Gays supported in Carroll Center works to help in "very isolated" county.

November 27, 1991|By Melody Simmons | Melody Simmons,Evening Sun Staff

The phone call had been typical of many calls that reach the small office at Western Maryland College. The caller, the manager of a Westminster retail store, felt he was being undermined at work because he is openly gay.

"An assistant manager had been cutting him down in front of other employees," said Wade Fannin, a 27-year-old WMC senior who founded the college's Lesbian and Gay Resource Center. "We went to his company and helped to get the problem resolved."

Since the center's help line opened in June, 300 such calls have been logged. In rural Carroll County, that is a surprising number, Fannin acknowledged.

"We face more opposition here in Carroll County than gay people do in Baltimore," Fannin said. "We're very isolated here. We need a support system."

The center has built a network of 100 gay and lesbian WMC students and a community outreach that involves 300 -- despite criticism from some county residents, a WMC trustee and the Ku Klux Klan, Fannin said. Winning the WMC's $1,000 Griswold-Zepp Award for Volunteerism this summer helped to legitimize his efforts on campus.

The organization has a core of 30 volunteer members. It sponsors campus events during "Coming Out Week" including a gala female-impersonator show and gay activist speakers.

In the tiny college-sponsored office in the basement of Blanche-Ward Hall, a makeshift pantry holds spaghetti and canned beans and spinach to feed needy AIDS patients in the county. Brochures and books are available for students who want information on gay relationships, AIDS prevention and other issues.

"We try to use this [the center] as an educational tool," Fannin said. "We've been taught to feel badly about ourselves, so what we try to do here is to empower people."

Fannin and fellow volunteer Christine Pieper, of White Hall, estimated that 10 percent of Carroll County's 130,290 residents are gay. But that doesn't mean their cause is accepted around the small farming towns that populate the county.

A recent newspaper article on the center produced a vicious response. The day after publication, the resource center received a 10-page missive called the "Fag Rag."

The leaflet had Fannin's picture in it and disparaging articles about gays and lesbians, the AIDS virus and obituaries of AIDS victims. The incident was reported to county police and the FBI because of its hate mail status.

Fannin and the center's volunteers persist in their efforts, however.

"We've all been victims of hate and violence in one form or another," Fannin said. "It is much harder being gay here. This is a very conservative place and people are not open to change here. They are very resistant to change."

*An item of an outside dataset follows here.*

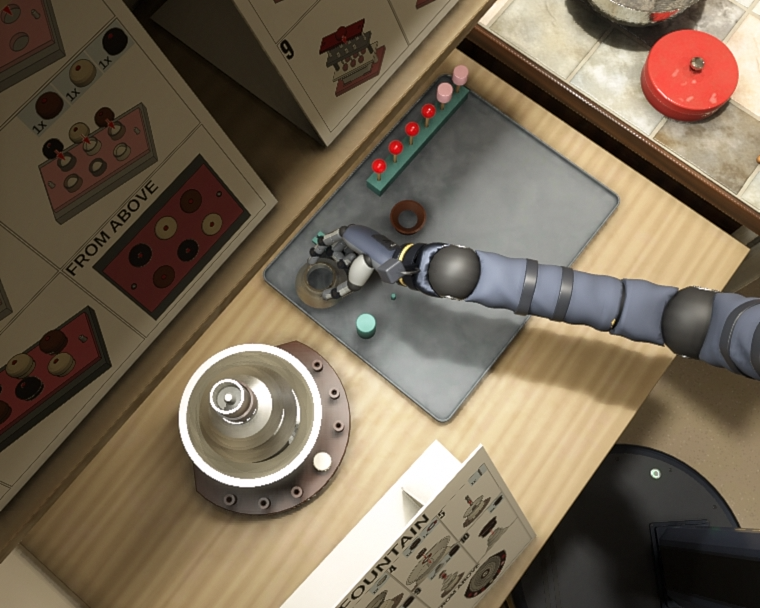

The experience of opening the center and help line have guided Fannin toward seeking an advanced degree in theology after he graduates next year. The estranged son of a fundamentalist United Church of Christ preacher, Fannin hopes to counsel others as a career.

"I put in 60 hours a week around here," he said. "These are people who have commitments in a lot of other places but have time to put in here. It's neat to see that kind of selfless giving. You don't see it much anymore."